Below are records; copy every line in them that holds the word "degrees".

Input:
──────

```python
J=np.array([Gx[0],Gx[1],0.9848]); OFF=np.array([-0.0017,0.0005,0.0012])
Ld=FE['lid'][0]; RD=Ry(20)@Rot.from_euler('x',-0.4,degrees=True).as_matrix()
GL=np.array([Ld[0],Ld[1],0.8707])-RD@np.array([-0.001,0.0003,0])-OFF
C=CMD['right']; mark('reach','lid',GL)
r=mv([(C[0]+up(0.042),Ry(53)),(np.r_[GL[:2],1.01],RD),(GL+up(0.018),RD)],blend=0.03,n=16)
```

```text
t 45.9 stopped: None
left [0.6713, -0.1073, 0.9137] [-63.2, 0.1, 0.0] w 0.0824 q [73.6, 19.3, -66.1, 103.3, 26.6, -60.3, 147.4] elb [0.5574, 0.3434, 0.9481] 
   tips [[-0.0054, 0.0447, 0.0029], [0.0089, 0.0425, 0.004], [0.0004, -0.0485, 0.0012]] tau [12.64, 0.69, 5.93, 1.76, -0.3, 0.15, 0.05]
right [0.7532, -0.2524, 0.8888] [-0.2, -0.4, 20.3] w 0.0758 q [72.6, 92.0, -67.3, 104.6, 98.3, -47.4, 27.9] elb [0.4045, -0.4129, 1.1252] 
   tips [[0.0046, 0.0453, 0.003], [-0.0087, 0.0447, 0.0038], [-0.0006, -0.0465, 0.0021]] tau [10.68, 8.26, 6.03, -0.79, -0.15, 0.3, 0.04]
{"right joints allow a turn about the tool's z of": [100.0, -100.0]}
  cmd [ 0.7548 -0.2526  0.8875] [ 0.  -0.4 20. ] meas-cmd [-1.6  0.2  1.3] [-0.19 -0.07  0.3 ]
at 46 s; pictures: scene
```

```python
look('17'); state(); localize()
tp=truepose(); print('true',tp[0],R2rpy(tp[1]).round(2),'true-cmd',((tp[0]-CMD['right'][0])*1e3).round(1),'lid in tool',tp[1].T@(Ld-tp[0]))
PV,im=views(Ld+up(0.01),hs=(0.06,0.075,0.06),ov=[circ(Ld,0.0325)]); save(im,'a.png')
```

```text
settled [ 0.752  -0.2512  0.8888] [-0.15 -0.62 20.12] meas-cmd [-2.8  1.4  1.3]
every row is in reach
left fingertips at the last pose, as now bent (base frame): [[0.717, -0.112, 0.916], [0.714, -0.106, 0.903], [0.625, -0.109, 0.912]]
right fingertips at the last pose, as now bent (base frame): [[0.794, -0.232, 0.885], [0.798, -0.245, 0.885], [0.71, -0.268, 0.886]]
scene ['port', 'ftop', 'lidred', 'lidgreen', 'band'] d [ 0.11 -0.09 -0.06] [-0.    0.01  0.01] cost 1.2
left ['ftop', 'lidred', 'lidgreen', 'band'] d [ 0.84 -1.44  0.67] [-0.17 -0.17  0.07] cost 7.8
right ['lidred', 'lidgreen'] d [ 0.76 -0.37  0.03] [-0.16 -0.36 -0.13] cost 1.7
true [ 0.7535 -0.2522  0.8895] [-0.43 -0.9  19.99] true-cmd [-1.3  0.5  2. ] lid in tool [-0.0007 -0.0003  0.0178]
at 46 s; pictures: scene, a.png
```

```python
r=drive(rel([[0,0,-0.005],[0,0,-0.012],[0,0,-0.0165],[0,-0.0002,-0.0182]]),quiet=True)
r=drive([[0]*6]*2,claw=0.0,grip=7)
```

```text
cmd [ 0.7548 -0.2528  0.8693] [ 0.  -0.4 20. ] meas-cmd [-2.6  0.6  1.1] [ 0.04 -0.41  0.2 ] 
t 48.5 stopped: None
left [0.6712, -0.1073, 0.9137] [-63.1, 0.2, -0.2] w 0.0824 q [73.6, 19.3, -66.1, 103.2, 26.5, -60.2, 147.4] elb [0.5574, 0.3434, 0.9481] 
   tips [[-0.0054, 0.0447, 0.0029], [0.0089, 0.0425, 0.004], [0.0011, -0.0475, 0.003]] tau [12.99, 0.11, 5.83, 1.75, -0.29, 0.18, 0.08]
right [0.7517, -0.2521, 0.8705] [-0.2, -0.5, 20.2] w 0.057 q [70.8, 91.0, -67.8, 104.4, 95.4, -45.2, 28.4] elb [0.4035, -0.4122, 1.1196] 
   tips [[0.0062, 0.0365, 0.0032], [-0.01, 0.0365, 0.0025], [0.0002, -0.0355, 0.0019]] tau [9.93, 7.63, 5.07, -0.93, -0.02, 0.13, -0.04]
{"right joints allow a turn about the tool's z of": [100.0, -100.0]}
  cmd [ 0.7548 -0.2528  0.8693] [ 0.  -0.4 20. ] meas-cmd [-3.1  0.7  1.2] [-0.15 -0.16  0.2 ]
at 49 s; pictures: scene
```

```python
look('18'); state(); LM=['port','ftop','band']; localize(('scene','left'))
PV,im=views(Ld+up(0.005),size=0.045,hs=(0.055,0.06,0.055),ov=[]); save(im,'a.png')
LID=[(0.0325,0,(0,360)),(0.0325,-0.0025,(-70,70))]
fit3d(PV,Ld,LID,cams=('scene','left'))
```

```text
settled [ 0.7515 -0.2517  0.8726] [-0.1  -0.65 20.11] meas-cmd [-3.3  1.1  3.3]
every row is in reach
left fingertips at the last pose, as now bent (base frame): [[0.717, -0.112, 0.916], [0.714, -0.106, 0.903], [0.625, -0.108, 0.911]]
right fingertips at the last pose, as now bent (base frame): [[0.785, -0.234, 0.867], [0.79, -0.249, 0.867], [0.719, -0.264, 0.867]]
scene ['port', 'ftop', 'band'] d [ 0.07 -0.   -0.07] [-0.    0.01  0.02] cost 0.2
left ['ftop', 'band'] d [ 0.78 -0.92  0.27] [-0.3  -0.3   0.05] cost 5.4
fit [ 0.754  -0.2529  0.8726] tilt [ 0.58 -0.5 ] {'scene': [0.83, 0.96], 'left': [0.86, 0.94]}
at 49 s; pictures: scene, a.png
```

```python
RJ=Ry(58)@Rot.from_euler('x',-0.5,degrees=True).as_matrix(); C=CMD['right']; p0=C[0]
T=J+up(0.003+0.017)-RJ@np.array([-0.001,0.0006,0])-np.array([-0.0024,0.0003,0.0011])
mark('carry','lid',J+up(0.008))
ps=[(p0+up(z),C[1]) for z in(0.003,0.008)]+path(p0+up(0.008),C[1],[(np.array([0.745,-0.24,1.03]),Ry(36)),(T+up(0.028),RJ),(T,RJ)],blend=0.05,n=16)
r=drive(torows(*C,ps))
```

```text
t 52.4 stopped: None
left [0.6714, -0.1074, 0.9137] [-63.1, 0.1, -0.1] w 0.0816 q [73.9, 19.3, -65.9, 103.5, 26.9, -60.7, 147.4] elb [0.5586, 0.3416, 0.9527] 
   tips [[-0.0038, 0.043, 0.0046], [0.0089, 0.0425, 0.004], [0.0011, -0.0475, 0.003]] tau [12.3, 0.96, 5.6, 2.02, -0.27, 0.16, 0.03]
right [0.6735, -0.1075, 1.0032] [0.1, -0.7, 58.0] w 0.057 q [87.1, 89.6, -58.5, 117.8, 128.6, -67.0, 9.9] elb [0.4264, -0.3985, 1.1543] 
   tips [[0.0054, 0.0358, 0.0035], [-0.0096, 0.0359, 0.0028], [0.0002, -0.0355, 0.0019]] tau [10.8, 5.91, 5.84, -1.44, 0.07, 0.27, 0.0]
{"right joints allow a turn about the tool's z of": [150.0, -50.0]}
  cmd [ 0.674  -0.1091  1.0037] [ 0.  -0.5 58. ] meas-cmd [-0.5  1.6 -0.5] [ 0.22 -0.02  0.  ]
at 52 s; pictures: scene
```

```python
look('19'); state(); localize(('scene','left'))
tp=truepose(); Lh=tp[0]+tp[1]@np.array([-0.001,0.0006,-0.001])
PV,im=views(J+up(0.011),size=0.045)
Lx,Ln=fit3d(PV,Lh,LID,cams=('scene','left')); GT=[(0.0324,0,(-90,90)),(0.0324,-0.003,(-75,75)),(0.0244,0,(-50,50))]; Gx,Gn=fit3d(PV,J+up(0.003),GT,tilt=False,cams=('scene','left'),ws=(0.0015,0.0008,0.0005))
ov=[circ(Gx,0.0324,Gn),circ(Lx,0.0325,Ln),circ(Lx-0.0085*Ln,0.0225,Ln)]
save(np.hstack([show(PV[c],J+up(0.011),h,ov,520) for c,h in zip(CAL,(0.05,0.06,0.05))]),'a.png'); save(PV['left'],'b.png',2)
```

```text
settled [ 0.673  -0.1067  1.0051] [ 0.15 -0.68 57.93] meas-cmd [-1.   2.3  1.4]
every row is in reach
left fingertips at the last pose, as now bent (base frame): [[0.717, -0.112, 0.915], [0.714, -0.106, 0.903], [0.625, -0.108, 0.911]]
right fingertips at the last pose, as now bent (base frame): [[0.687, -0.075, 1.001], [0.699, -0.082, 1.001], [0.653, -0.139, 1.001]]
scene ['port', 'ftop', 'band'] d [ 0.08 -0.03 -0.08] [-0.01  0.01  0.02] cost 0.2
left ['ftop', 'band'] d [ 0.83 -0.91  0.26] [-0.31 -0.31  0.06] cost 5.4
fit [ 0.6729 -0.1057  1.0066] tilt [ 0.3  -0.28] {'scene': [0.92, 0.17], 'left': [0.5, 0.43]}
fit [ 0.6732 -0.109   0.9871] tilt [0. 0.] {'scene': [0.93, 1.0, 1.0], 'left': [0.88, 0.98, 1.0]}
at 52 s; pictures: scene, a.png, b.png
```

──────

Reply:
Ld=FE['lid'][0]; RD=Ry(20)@Rot.from_euler('x',-0.4,degrees=True).as_matrix()
RJ=Ry(58)@Rot.from_euler('x',-0.5,degrees=True).as_matrix(); C=CMD['right']; p0=C[0]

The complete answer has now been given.